His mother's eyes narrowed as she studied the house. Danny followed her gaze. Three stories. Grayish tan limestone, with faded white wooden trim. High-pitched roof. Wide galleries running around the first and second stories. Cold as an ice palace. Danny shivered.

“Nice house,” he murmured.

His mother shivered, too. “No it isn't.”

“No. But it might be for somebody who didn't get vibes like you and me.”

She bit her lip. “I think you need to go inside there. Whatever happened in the carriage house probably began in the main house.”

He raised an eyebrow. “You know this?”

“I think I do. But don't ask me how. It's just . . . a feeling.”

A feeling.
Danny closed his eyes. Just what he needed—more feelings.

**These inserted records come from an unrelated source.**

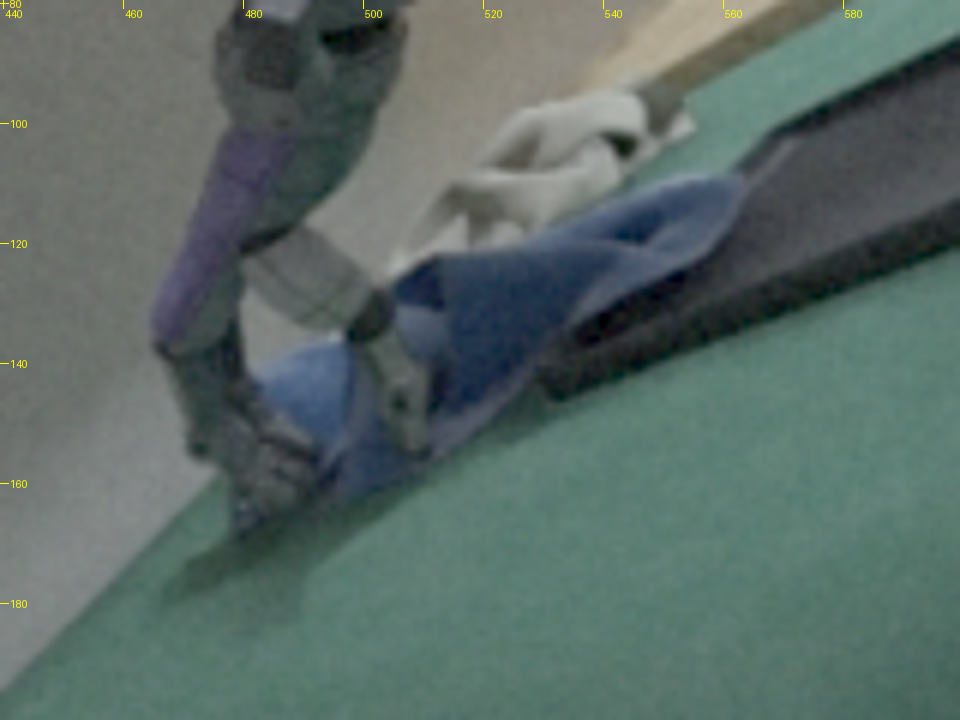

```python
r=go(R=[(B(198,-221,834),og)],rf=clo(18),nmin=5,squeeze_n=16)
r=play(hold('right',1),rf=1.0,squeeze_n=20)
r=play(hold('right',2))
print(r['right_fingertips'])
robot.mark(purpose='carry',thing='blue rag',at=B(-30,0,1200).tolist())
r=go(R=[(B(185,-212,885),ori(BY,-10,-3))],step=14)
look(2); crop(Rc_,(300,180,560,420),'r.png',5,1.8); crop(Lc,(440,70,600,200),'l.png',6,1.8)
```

“Okay. I'll see who has the key.”

But, of course, he already knew who had it—or could get it. Biddy.

***

Biddy didn't remember her dreams as a rule. She never had. She'd wake up in the morning feeling either rested or not, based on whatever had happened while she slept. But she could never describe anything after she woke up.

Which made this morning a first since she could remember every detail of her last dream. Not that she was all that happy about remembering it.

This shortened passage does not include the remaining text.